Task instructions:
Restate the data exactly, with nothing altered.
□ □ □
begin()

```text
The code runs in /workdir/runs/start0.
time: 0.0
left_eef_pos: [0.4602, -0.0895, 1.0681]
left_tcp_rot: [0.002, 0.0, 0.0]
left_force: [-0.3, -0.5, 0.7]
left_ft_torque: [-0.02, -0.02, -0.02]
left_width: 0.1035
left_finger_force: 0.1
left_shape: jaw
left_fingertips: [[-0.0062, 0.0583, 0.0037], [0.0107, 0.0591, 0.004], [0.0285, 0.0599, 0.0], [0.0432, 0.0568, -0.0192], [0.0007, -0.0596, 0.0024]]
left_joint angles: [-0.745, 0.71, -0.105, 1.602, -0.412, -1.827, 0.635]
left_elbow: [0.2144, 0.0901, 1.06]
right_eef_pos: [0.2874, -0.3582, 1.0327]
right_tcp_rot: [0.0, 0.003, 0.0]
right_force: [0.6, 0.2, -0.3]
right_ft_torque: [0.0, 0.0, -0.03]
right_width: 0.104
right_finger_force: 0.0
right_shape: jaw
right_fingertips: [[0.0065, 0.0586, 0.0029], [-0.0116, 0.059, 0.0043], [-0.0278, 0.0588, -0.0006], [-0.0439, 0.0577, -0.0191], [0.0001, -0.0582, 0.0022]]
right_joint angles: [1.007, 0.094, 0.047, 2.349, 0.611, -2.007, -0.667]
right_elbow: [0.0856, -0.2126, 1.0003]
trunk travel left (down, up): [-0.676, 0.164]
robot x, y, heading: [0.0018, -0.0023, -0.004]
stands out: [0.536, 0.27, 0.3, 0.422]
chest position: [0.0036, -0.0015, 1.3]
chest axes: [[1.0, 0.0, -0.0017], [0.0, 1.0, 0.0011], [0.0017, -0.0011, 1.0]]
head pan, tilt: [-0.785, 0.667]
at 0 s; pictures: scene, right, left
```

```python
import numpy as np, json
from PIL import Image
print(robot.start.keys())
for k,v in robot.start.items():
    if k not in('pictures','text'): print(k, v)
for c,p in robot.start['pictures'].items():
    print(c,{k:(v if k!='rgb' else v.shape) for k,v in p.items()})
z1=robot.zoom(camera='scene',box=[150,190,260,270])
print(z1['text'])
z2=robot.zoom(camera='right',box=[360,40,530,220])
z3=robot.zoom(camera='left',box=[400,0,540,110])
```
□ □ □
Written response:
begin()

```text
The code runs in /workdir/runs/start0.
time: 0.0
left_eef_pos: [0.4602, -0.0895, 1.0681]
left_tcp_rot: [0.002, 0.0, 0.0]
left_force: [-0.3, -0.5, 0.7]
left_ft_torque: [-0.02, -0.02, -0.02]
left_width: 0.1035
left_finger_force: 0.1
left_shape: jaw
left_fingertips: [[-0.0062, 0.0583, 0.0037], [0.0107, 0.0591, 0.004], [0.0285, 0.0599, 0.0], [0.0432, 0.0568, -0.0192], [0.0007, -0.0596, 0.0024]]
left_joint angles: [-0.745, 0.71, -0.105, 1.602, -0.412, -1.827, 0.635]
left_elbow: [0.2144, 0.0901, 1.06]
right_eef_pos: [0.2874, -0.3582, 1.0327]
right_tcp_rot: [0.0, 0.003, 0.0]
right_force: [0.6, 0.2, -0.3]
right_ft_torque: [0.0, 0.0, -0.03]
right_width: 0.104
right_finger_force: 0.0
right_shape: jaw
right_fingertips: [[0.0065, 0.0586, 0.0029], [-0.0116, 0.059, 0.0043], [-0.0278, 0.0588, -0.0006], [-0.0439, 0.0577, -0.0191], [0.0001, -0.0582, 0.0022]]
right_joint angles: [1.007, 0.094, 0.047, 2.349, 0.611, -2.007, -0.667]
right_elbow: [0.0856, -0.2126, 1.0003]
trunk travel left (down, up): [-0.676, 0.164]
robot x, y, heading: [0.0018, -0.0023, -0.004]
stands out: [0.536, 0.27, 0.3, 0.422]
chest position: [0.0036, -0.0015, 1.3]
chest axes: [[1.0, 0.0, -0.0017], [0.0, 1.0, 0.0011], [0.0017, -0.0011, 1.0]]
head pan, tilt: [-0.785, 0.667]
at 0 s; pictures: scene, right, left
```

```python
import numpy as np, json
from PIL import Image
print(robot.start.keys())
for k,v in robot.start.items():
    if k not in('pictures','text'): print(k, v)
for c,p in robot.start['pictures'].items():
    print(c,{k:(v if k!='rgb' else v.shape) for k,v in p.items()})
z1=robot.zoom(camera='scene',box=[150,190,260,270])
print(z1['text'])
z2=robot.zoom(camera='right',box=[360,40,530,220])
z3=robot.zoom(camera='left',box=[400,0,540,110])
```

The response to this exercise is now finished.